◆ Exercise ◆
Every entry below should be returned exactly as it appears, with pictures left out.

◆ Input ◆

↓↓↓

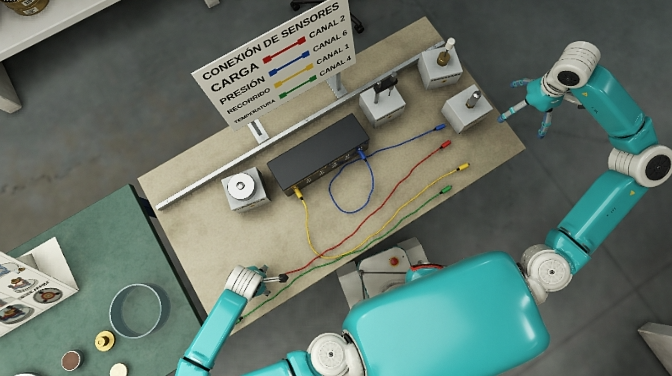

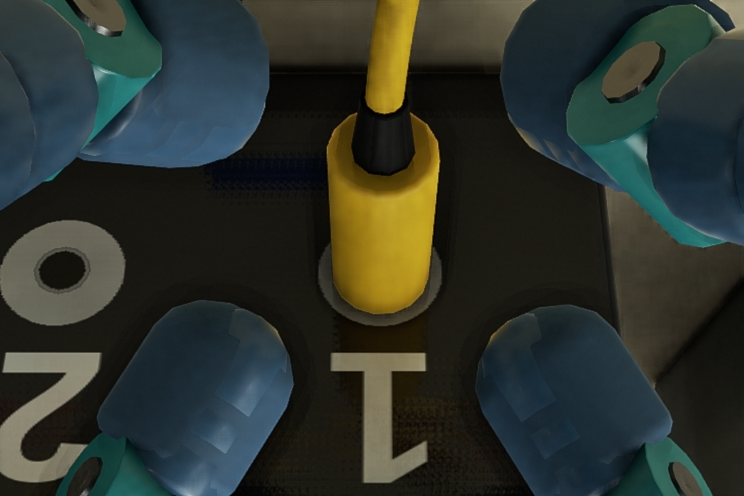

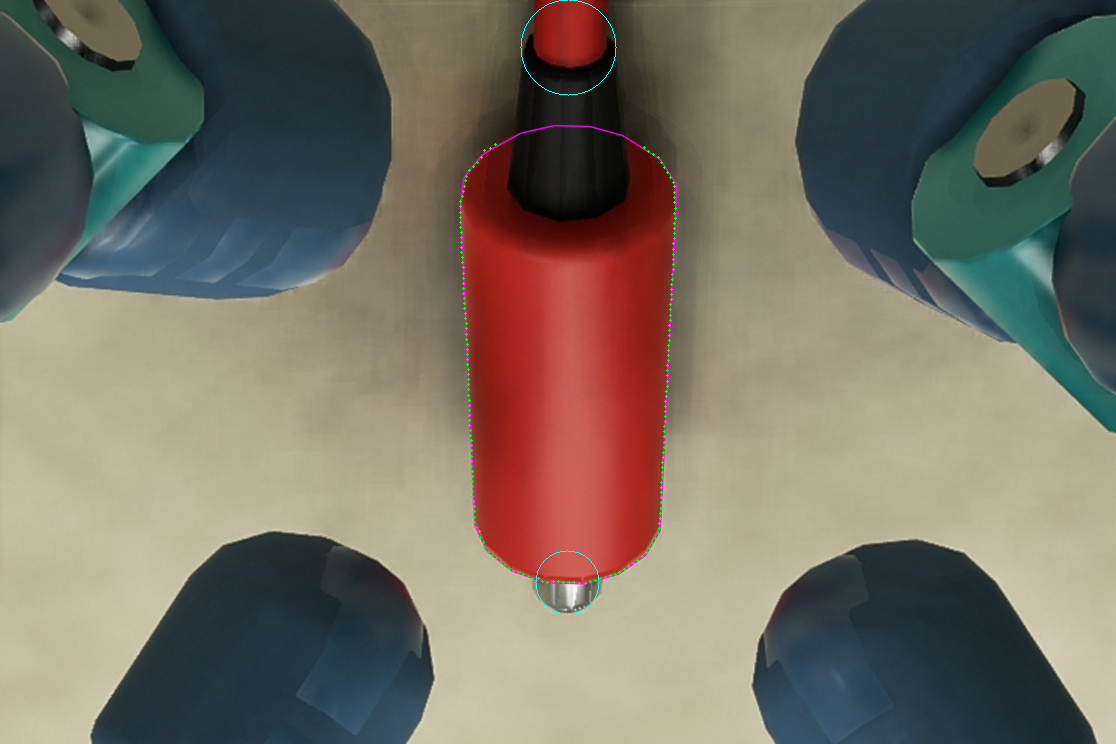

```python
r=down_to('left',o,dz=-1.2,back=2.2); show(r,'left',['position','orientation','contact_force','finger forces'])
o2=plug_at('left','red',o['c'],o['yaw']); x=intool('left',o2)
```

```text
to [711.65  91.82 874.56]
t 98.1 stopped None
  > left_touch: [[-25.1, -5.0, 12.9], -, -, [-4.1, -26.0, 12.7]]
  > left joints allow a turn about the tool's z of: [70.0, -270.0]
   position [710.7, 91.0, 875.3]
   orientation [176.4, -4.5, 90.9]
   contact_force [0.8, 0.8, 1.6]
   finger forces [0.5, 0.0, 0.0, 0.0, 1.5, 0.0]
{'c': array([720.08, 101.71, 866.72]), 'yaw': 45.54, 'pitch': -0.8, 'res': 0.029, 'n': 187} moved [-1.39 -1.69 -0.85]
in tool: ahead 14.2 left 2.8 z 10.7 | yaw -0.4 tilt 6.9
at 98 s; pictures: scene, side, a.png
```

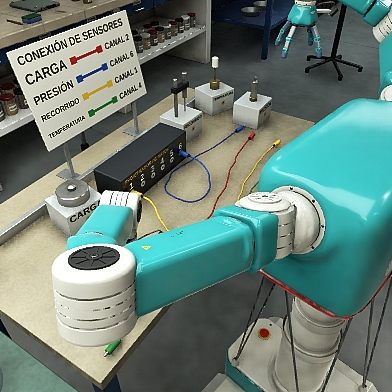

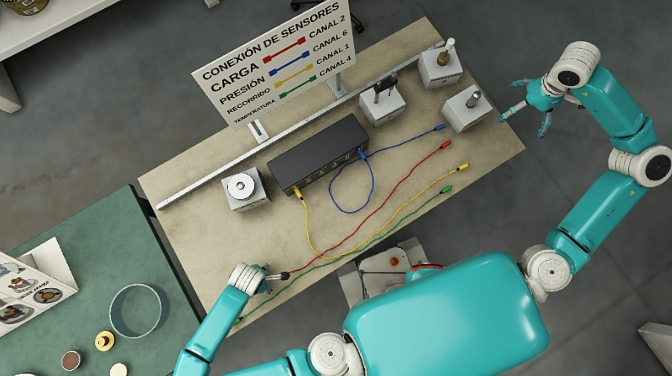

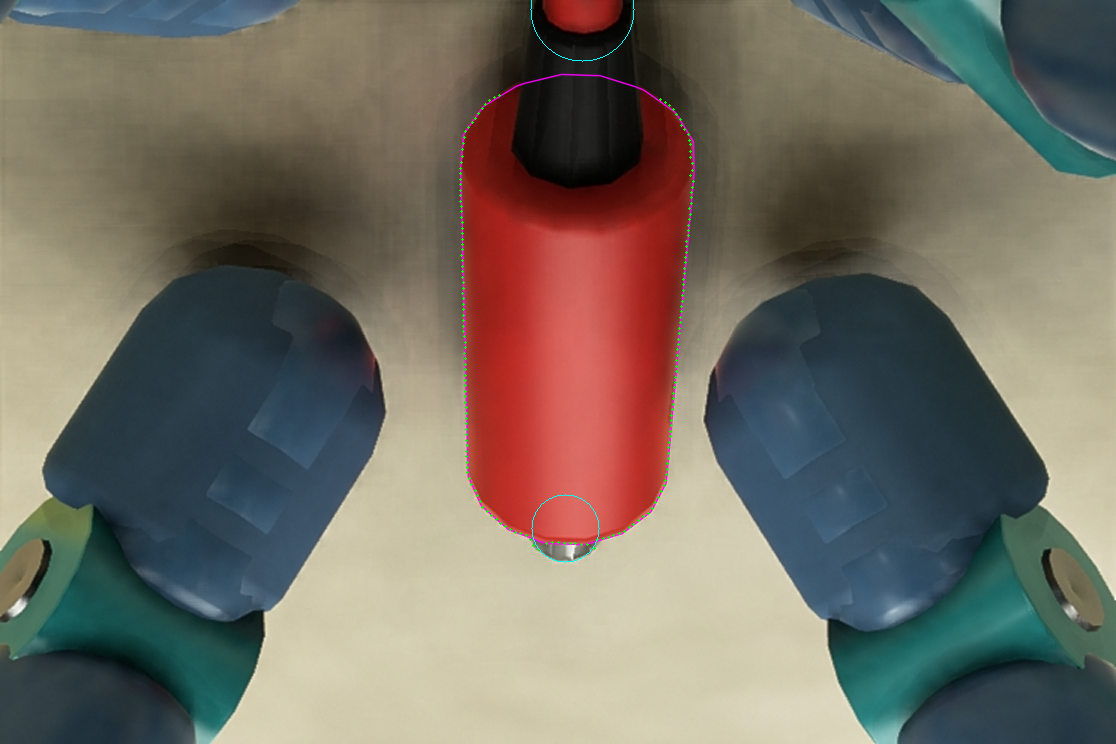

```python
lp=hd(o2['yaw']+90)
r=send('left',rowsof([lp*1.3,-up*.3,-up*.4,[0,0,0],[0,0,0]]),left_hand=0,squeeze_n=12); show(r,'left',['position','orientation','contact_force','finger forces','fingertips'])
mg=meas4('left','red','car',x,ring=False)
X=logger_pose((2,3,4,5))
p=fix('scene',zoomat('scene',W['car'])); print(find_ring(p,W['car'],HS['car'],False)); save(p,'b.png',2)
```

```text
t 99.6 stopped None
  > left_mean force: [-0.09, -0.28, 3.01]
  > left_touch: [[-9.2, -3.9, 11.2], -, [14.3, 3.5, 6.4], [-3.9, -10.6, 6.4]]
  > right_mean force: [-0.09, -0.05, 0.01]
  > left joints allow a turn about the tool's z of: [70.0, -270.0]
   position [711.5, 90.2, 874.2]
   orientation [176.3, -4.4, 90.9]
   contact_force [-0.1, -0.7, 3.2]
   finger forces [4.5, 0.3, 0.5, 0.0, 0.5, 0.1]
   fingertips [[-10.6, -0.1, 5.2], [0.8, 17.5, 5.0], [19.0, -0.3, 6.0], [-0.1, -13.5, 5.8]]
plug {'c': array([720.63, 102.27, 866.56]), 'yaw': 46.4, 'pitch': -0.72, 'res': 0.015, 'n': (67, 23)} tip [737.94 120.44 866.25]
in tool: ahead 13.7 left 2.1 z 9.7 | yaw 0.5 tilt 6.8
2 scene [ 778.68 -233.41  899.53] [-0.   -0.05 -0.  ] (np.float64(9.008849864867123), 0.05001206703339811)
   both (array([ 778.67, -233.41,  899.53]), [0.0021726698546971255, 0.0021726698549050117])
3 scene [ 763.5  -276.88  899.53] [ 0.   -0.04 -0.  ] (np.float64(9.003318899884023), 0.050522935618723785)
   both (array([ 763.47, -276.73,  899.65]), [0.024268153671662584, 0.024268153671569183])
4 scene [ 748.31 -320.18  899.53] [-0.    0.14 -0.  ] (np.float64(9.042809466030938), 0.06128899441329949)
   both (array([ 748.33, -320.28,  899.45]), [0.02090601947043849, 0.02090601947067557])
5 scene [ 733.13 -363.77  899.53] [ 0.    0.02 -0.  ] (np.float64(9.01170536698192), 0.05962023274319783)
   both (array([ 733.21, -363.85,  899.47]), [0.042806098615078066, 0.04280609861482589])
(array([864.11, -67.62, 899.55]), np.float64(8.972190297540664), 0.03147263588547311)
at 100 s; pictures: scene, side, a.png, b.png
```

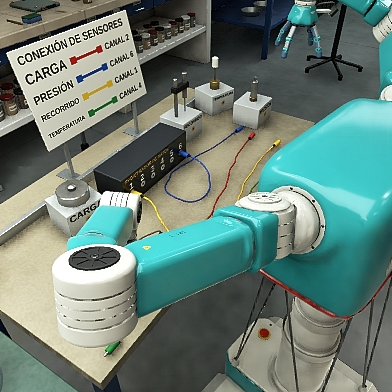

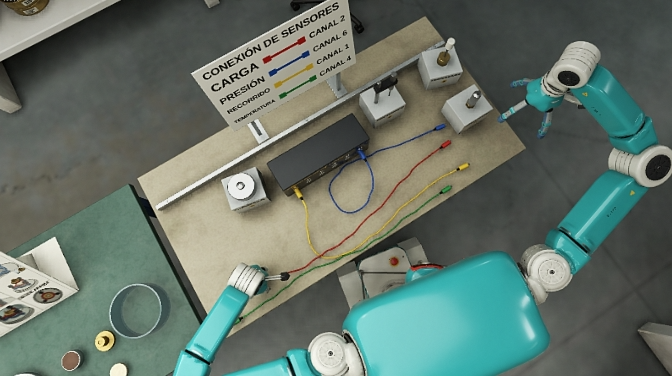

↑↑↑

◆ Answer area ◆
```python
r=down_to('left',o,dz=-1.2,back=2.2); show(r,'left',['position','orientation','contact_force','finger forces'])
o2=plug_at('left','red',o['c'],o['yaw']); x=intool('left',o2)
```

```text
to [711.65  91.82 874.56]
t 98.1 stopped None
  > left_touch: [[-25.1, -5.0, 12.9], -, -, [-4.1, -26.0, 12.7]]
  > left joints allow a turn about the tool's z of: [70.0, -270.0]
   position [710.7, 91.0, 875.3]
   orientation [176.4, -4.5, 90.9]
   contact_force [0.8, 0.8, 1.6]
   finger forces [0.5, 0.0, 0.0, 0.0, 1.5, 0.0]
{'c': array([720.08, 101.71, 866.72]), 'yaw': 45.54, 'pitch': -0.8, 'res': 0.029, 'n': 187} moved [-1.39 -1.69 -0.85]
in tool: ahead 14.2 left 2.8 z 10.7 | yaw -0.4 tilt 6.9
at 98 s; pictures: scene, side, a.png
```




```python
lp=hd(o2['yaw']+90)
r=send('left',rowsof([lp*1.3,-up*.3,-up*.4,[0,0,0],[0,0,0]]),left_hand=0,squeeze_n=12); show(r,'left',['position','orientation','contact_force','finger forces','fingertips'])
mg=meas4('left','red','car',x,ring=False)
X=logger_pose((2,3,4,5))
p=fix('scene',zoomat('scene',W['car'])); print(find_ring(p,W['car'],HS['car'],False)); save(p,'b.png',2)
```

```text
t 99.6 stopped None
  > left_mean force: [-0.09, -0.28, 3.01]
  > left_touch: [[-9.2, -3.9, 11.2], -, [14.3, 3.5, 6.4], [-3.9, -10.6, 6.4]]
  > right_mean force: [-0.09, -0.05, 0.01]
  > left joints allow a turn about the tool's z of: [70.0, -270.0]
   position [711.5, 90.2, 874.2]
   orientation [176.3, -4.4, 90.9]
   contact_force [-0.1, -0.7, 3.2]
   finger forces [4.5, 0.3, 0.5, 0.0, 0.5, 0.1]
   fingertips [[-10.6, -0.1, 5.2], [0.8, 17.5, 5.0], [19.0, -0.3, 6.0], [-0.1, -13.5, 5.8]]
plug {'c': array([720.63, 102.27, 866.56]), 'yaw': 46.4, 'pitch': -0.72, 'res': 0.015, 'n': (67, 23)} tip [737.94 120.44 866.25]
in tool: ahead 13.7 left 2.1 z 9.7 | yaw 0.5 tilt 6.8
2 scene [ 778.68 -233.41  899.53] [-0.   -0.05 -0.  ] (np.float64(9.008849864867123), 0.05001206703339811)
   both (array([ 778.67, -233.41,  899.53]), [0.0021726698546971255, 0.0021726698549050117])
3 scene [ 763.5  -276.88  899.53] [ 0.   -0.04 -0.  ] (np.float64(9.003318899884023), 0.050522935618723785)
   both (array([ 763.47, -276.73,  899.65]), [0.024268153671662584, 0.024268153671569183])
4 scene [ 748.31 -320.18  899.53] [-0.    0.14 -0.  ] (np.float64(9.042809466030938), 0.06128899441329949)
   both (array([ 748.33, -320.28,  899.45]), [0.02090601947043849, 0.02090601947067557])
5 scene [ 733.13 -363.77  899.53] [ 0.    0.02 -0.  ] (np.float64(9.01170536698192), 0.05962023274319783)
   both (array([ 733.21, -363.85,  899.47]), [0.042806098615078066, 0.04280609861482589])
(array([864.11, -67.62, 899.55]), np.float64(8.972190297540664), 0.03147263588547311)
at 100 s; pictures: scene, side, a.png, b.png
```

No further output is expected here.